Thursday, October 17, 2024

What next ?

 17 Oct 2024


Daddy finally messaged me today. He sent me a reel about toxic relationships. He indicated that he is in trauma because of me. I still don't know what's in his mind. I don't know whether he is willing to be together or wants me to walk away. I could not come to tell him that how I was slowly going into depression and how that is impacting you. I could not tell him about my complications, I don't think he was in a state of mind to care about them.

I kept asking him what will keep him happy. I did not get any answer. I don't know whether he wants me to walk away or be together. Maybe he wants me to walk away but is not able to explicitly say that due to family pressure. I can't live without him though, you know that Chotu. But I can't even force him to accept me. I want him to be happy. Is he indicating that he is happier without me ? I have no idea, what's going on in Daddy's mind. I feel he wants to live a life without me.

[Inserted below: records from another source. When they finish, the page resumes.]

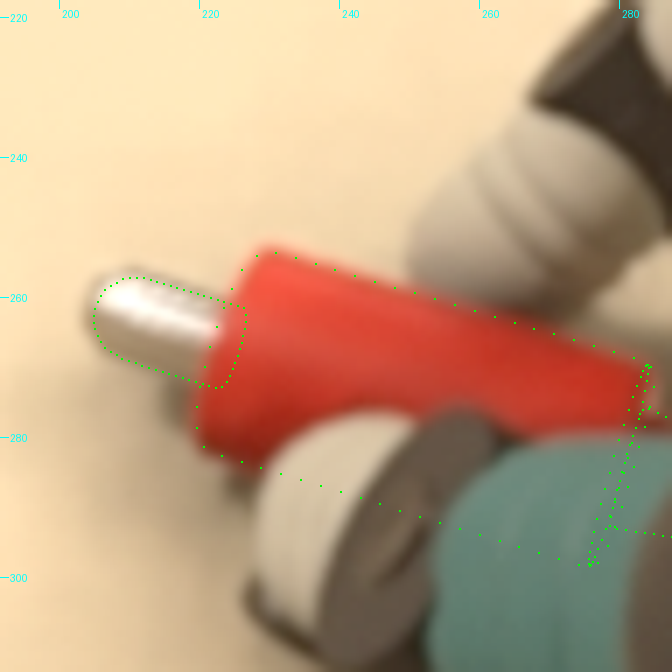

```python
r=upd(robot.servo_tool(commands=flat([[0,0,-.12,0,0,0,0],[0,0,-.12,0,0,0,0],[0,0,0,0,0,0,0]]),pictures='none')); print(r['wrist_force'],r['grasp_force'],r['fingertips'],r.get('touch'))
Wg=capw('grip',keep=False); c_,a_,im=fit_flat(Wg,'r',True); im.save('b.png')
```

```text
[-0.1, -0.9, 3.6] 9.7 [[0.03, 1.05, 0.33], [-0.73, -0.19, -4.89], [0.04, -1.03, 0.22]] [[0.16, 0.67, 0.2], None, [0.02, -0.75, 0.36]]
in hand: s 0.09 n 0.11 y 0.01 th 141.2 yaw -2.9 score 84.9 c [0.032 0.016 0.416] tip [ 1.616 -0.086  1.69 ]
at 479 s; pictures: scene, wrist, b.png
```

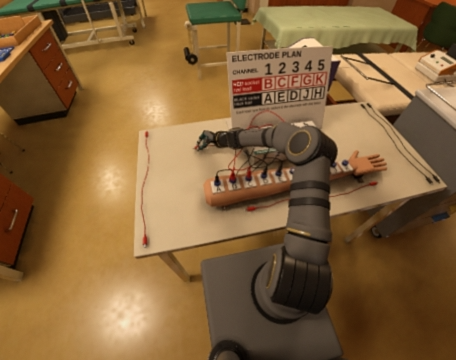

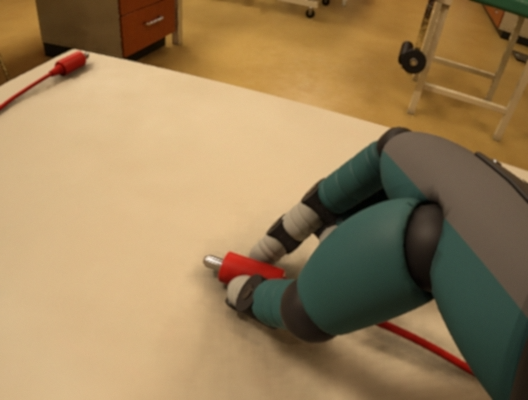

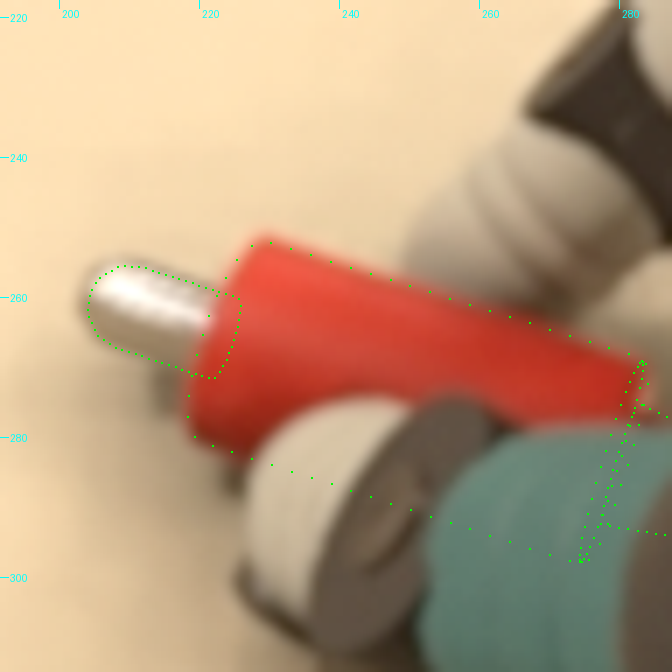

Should I walk away Chotu? Then what about you? You will be forever deprived of a father. There is no mistake of yours in all this. Life is tough. And I am super sorry that I made it tough for you even before you are out in this world. Please be there with me always. Daddy hates Mamma now. All the love is gone. But I still love him and will continue till eternity. You will know Mamma's love Chotu when you come in this world. And which is why Mamma also expects a lot.

I only have questions today and don't think I would ever get the answers. Sorry Chotu for all the suffering. I don't know what's next, so I will let things go with the flow and accept whatever is in store for me.